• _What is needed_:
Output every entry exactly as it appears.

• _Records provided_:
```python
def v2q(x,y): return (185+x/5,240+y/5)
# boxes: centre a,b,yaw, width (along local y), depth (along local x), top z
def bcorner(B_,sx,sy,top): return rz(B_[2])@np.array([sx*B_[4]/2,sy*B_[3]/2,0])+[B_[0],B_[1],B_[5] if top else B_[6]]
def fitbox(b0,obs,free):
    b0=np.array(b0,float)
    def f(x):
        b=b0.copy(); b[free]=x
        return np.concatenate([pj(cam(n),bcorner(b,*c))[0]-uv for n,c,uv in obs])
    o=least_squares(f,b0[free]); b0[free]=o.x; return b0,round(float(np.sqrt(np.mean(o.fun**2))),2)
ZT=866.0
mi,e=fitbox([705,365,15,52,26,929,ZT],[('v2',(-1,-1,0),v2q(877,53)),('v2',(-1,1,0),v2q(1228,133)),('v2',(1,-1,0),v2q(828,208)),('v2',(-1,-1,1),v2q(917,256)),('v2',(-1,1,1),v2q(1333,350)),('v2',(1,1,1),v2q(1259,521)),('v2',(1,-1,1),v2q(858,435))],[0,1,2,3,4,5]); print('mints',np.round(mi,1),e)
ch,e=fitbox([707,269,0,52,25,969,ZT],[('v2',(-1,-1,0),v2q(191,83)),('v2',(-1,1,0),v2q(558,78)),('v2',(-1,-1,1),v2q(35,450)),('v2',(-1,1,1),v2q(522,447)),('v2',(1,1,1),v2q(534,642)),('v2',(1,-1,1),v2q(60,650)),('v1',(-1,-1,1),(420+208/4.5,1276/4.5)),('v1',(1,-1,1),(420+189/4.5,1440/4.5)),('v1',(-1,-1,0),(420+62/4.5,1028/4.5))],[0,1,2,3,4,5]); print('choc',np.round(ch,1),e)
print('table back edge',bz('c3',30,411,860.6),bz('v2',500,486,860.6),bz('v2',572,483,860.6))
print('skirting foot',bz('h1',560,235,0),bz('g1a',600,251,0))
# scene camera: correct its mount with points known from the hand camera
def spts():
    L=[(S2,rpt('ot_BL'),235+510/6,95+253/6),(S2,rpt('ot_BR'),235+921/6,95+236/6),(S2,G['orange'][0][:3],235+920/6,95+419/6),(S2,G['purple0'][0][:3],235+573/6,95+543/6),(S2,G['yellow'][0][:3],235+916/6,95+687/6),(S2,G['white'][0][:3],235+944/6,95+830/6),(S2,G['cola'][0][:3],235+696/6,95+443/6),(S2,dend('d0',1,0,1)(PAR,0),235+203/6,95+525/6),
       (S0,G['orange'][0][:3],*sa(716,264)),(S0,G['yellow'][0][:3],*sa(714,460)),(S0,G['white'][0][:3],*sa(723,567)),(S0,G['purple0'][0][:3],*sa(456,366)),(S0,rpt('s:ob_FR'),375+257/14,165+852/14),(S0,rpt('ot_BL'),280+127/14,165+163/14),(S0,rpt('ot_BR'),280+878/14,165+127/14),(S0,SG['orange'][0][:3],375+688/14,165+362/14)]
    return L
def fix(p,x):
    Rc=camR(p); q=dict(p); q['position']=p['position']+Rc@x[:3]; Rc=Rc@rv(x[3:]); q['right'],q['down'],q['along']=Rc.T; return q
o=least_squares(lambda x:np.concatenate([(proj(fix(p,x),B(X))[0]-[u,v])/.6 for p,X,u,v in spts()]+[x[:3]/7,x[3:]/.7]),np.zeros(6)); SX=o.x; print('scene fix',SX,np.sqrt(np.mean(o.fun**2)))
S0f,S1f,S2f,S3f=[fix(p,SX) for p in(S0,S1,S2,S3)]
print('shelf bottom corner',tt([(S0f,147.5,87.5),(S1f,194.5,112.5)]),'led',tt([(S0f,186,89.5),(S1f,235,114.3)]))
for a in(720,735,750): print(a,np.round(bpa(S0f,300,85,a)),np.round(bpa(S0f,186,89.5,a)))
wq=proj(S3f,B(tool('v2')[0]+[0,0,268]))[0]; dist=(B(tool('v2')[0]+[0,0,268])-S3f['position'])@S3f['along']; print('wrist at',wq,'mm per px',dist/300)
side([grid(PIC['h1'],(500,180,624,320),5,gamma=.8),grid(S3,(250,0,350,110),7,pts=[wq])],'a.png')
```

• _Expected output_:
```python
def v2q(x,y): return (185+x/5,240+y/5)
# boxes: centre a,b,yaw, width (along local y), depth (along local x), top z
def bcorner(B_,sx,sy,top): return rz(B_[2])@np.array([sx*B_[4]/2,sy*B_[3]/2,0])+[B_[0],B_[1],B_[5] if top else B_[6]]
def fitbox(b0,obs,free):
    b0=np.array(b0,float)
    def f(x):
        b=b0.copy(); b[free]=x
        return np.concatenate([pj(cam(n),bcorner(b,*c))[0]-uv for n,c,uv in obs])
    o=least_squares(f,b0[free]); b0[free]=o.x; return b0,round(float(np.sqrt(np.mean(o.fun**2))),2)
ZT=866.0
mi,e=fitbox([705,365,15,52,26,929,ZT],[('v2',(-1,-1,0),v2q(877,53)),('v2',(-1,1,0),v2q(1228,133)),('v2',(1,-1,0),v2q(828,208)),('v2',(-1,-1,1),v2q(917,256)),('v2',(-1,1,1),v2q(1333,350)),('v2',(1,1,1),v2q(1259,521)),('v2',(1,-1,1),v2q(858,435))],[0,1,2,3,4,5]); print('mints',np.round(mi,1),e)
ch,e=fitbox([707,269,0,52,25,969,ZT],[('v2',(-1,-1,0),v2q(191,83)),('v2',(-1,1,0),v2q(558,78)),('v2',(-1,-1,1),v2q(35,450)),('v2',(-1,1,1),v2q(522,447)),('v2',(1,1,1),v2q(534,642)),('v2',(1,-1,1),v2q(60,650)),('v1',(-1,-1,1),(420+208/4.5,1276/4.5)),('v1',(1,-1,1),(420+189/4.5,1440/4.5)),('v1',(-1,-1,0),(420+62/4.5,1028/4.5))],[0,1,2,3,4,5]); print('choc',np.round(ch,1),e)
print('table back edge',bz('c3',30,411,860.6),bz('v2',500,486,860.6),bz('v2',572,483,860.6))
print('skirting foot',bz('h1',560,235,0),bz('g1a',600,251,0))
# scene camera: correct its mount with points known from the hand camera
def spts():
    L=[(S2,rpt('ot_BL'),235+510/6,95+253/6),(S2,rpt('ot_BR'),235+921/6,95+236/6),(S2,G['orange'][0][:3],235+920/6,95+419/6),(S2,G['purple0'][0][:3],235+573/6,95+543/6),(S2,G['yellow'][0][:3],235+916/6,95+687/6),(S2,G['white'][0][:3],235+944/6,95+830/6),(S2,G['cola'][0][:3],235+696/6,95+443/6),(S2,dend('d0',1,0,1)(PAR,0),235+203/6,95+525/6),
       (S0,G['orange'][0][:3],*sa(716,264)),(S0,G['yellow'][0][:3],*sa(714,460)),(S0,G['white'][0][:3],*sa(723,567)),(S0,G['purple0'][0][:3],*sa(456,366)),(S0,rpt('s:ob_FR'),375+257/14,165+852/14),(S0,rpt('ot_BL'),280+127/14,165+163/14),(S0,rpt('ot_BR'),280+878/14,165+127/14),(S0,SG['orange'][0][:3],375+688/14,165+362/14)]
    return L
def fix(p,x):
    Rc=camR(p); q=dict(p); q['position']=p['position']+Rc@x[:3]; Rc=Rc@rv(x[3:]); q['right'],q['down'],q['along']=Rc.T; return q
o=least_squares(lambda x:np.concatenate([(proj(fix(p,x),B(X))[0]-[u,v])/.6 for p,X,u,v in spts()]+[x[:3]/7,x[3:]/.7]),np.zeros(6)); SX=o.x; print('scene fix',SX,np.sqrt(np.mean(o.fun**2)))
S0f,S1f,S2f,S3f=[fix(p,SX) for p in(S0,S1,S2,S3)]
print('shelf bottom corner',tt([(S0f,147.5,87.5),(S1f,194.5,112.5)]),'led',tt([(S0f,186,89.5),(S1f,235,114.3)]))
for a in(720,735,750): print(a,np.round(bpa(S0f,300,85,a)),np.round(bpa(S0f,186,89.5,a)))
wq=proj(S3f,B(tool('v2')[0]+[0,0,268]))[0]; dist=(B(tool('v2')[0]+[0,0,268])-S3f['position'])@S3f['along']; print('wrist at',wq,'mm per px',dist/300)
side([grid(PIC['h1'],(500,180,624,320),5,gamma=.8),grid(S3,(250,0,350,110),7,pts=[wq])],'a.png')
```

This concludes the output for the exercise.